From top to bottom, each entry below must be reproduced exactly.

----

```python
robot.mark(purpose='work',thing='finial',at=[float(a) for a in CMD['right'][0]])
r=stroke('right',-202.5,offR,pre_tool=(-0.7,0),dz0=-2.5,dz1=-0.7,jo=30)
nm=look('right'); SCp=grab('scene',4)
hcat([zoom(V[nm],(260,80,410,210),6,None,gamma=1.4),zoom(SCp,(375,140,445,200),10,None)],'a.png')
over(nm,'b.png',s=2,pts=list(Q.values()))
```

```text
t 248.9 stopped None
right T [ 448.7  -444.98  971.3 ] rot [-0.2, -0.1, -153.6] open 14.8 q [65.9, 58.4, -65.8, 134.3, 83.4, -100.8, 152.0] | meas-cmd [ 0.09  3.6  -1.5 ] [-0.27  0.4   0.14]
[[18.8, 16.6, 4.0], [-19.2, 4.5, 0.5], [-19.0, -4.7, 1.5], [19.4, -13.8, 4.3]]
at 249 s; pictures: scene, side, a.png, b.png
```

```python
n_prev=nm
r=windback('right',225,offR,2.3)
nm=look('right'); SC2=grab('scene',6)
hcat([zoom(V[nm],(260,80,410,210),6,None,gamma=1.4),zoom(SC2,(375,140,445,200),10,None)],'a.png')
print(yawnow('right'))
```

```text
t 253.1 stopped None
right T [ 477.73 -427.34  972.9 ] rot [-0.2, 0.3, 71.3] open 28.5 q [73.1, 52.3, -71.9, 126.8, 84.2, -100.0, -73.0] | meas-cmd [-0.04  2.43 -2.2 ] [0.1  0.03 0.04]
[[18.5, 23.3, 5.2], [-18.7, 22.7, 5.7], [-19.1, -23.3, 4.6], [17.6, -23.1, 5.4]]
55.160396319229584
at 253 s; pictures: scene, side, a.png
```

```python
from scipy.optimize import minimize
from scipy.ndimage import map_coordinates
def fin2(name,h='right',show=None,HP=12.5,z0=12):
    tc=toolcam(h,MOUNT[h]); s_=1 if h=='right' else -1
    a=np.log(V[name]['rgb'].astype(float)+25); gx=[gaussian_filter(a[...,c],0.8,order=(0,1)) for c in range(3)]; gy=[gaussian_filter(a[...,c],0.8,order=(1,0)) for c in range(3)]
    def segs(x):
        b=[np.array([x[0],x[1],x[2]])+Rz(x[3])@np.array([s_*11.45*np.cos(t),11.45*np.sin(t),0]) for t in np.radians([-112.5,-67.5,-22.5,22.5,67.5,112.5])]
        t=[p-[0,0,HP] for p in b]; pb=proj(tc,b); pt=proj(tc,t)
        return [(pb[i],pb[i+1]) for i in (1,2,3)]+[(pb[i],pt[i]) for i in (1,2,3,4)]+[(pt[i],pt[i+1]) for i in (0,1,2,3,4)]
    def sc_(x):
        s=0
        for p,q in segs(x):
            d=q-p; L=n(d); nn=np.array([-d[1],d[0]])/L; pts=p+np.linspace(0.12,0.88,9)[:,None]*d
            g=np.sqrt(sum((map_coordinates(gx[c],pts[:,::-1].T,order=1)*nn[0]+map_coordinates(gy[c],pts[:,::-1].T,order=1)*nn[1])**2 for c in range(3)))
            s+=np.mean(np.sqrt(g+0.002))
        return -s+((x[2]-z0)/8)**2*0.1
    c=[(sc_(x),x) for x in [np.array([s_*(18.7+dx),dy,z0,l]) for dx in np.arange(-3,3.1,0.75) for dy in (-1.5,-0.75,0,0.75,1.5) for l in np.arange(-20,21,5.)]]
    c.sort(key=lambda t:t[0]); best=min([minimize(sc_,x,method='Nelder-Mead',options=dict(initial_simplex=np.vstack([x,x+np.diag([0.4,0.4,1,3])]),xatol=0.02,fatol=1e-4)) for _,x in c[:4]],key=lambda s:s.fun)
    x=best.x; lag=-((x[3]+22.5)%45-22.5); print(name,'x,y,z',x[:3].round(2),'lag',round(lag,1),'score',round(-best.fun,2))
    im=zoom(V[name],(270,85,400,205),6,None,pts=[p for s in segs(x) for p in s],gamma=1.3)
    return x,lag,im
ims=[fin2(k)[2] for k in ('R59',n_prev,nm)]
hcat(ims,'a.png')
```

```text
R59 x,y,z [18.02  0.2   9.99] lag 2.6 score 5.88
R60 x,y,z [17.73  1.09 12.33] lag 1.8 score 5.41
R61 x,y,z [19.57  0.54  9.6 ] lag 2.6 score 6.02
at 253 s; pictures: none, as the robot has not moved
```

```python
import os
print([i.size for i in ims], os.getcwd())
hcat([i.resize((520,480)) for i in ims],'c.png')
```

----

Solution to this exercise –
```python
robot.mark(purpose='work',thing='finial',at=[float(a) for a in CMD['right'][0]])
r=stroke('right',-202.5,offR,pre_tool=(-0.7,0),dz0=-2.5,dz1=-0.7,jo=30)
nm=look('right'); SCp=grab('scene',4)
hcat([zoom(V[nm],(260,80,410,210),6,None,gamma=1.4),zoom(SCp,(375,140,445,200),10,None)],'a.png')
over(nm,'b.png',s=2,pts=list(Q.values()))
```

```text
t 248.9 stopped None
right T [ 448.7  -444.98  971.3 ] rot [-0.2, -0.1, -153.6] open 14.8 q [65.9, 58.4, -65.8, 134.3, 83.4, -100.8, 152.0] | meas-cmd [ 0.09  3.6  -1.5 ] [-0.27  0.4   0.14]
[[18.8, 16.6, 4.0], [-19.2, 4.5, 0.5], [-19.0, -4.7, 1.5], [19.4, -13.8, 4.3]]
at 249 s; pictures: scene, side, a.png, b.png
```

```python
n_prev=nm
r=windback('right',225,offR,2.3)
nm=look('right'); SC2=grab('scene',6)
hcat([zoom(V[nm],(260,80,410,210),6,None,gamma=1.4),zoom(SC2,(375,140,445,200),10,None)],'a.png')
print(yawnow('right'))
```

```text
t 253.1 stopped None
right T [ 477.73 -427.34  972.9 ] rot [-0.2, 0.3, 71.3] open 28.5 q [73.1, 52.3, -71.9, 126.8, 84.2, -100.0, -73.0] | meas-cmd [-0.04  2.43 -2.2 ] [0.1  0.03 0.04]
[[18.5, 23.3, 5.2], [-18.7, 22.7, 5.7], [-19.1, -23.3, 4.6], [17.6, -23.1, 5.4]]
55.160396319229584
at 253 s; pictures: scene, side, a.png
```

```python
from scipy.optimize import minimize
from scipy.ndimage import map_coordinates
def fin2(name,h='right',show=None,HP=12.5,z0=12):
    tc=toolcam(h,MOUNT[h]); s_=1 if h=='right' else -1
    a=np.log(V[name]['rgb'].astype(float)+25); gx=[gaussian_filter(a[...,c],0.8,order=(0,1)) for c in range(3)]; gy=[gaussian_filter(a[...,c],0.8,order=(1,0)) for c in range(3)]
    def segs(x):
        b=[np.array([x[0],x[1],x[2]])+Rz(x[3])@np.array([s_*11.45*np.cos(t),11.45*np.sin(t),0]) for t in np.radians([-112.5,-67.5,-22.5,22.5,67.5,112.5])]
        t=[p-[0,0,HP] for p in b]; pb=proj(tc,b); pt=proj(tc,t)
        return [(pb[i],pb[i+1]) for i in (1,2,3)]+[(pb[i],pt[i]) for i in (1,2,3,4)]+[(pt[i],pt[i+1]) for i in (0,1,2,3,4)]
    def sc_(x):
        s=0
        for p,q in segs(x):
            d=q-p; L=n(d); nn=np.array([-d[1],d[0]])/L; pts=p+np.linspace(0.12,0.88,9)[:,None]*d
            g=np.sqrt(sum((map_coordinates(gx[c],pts[:,::-1].T,order=1)*nn[0]+map_coordinates(gy[c],pts[:,::-1].T,order=1)*nn[1])**2 for c in range(3)))
            s+=np.mean(np.sqrt(g+0.002))
        return -s+((x[2]-z0)/8)**2*0.1
    c=[(sc_(x),x) for x in [np.array([s_*(18.7+dx),dy,z0,l]) for dx in np.arange(-3,3.1,0.75) for dy in (-1.5,-0.75,0,0.75,1.5) for l in np.arange(-20,21,5.)]]
    c.sort(key=lambda t:t[0]); best=min([minimize(sc_,x,method='Nelder-Mead',options=dict(initial_simplex=np.vstack([x,x+np.diag([0.4,0.4,1,3])]),xatol=0.02,fatol=1e-4)) for _,x in c[:4]],key=lambda s:s.fun)
    x=best.x; lag=-((x[3]+22.5)%45-22.5); print(name,'x,y,z',x[:3].round(2),'lag',round(lag,1),'score',round(-best.fun,2))
    im=zoom(V[name],(270,85,400,205),6,None,pts=[p for s in segs(x) for p in s],gamma=1.3)
    return x,lag,im
ims=[fin2(k)[2] for k in ('R59',n_prev,nm)]
hcat(ims,'a.png')
```

```text
R59 x,y,z [18.02  0.2   9.99] lag 2.6 score 5.88
R60 x,y,z [17.73  1.09 12.33] lag 1.8 score 5.41
R61 x,y,z [19.57  0.54  9.6 ] lag 2.6 score 6.02
at 253 s; pictures: none, as the robot has not moved
```

```python
import os
print([i.size for i in ims], os.getcwd())
hcat([i.resize((520,480)) for i in ims],'c.png')
```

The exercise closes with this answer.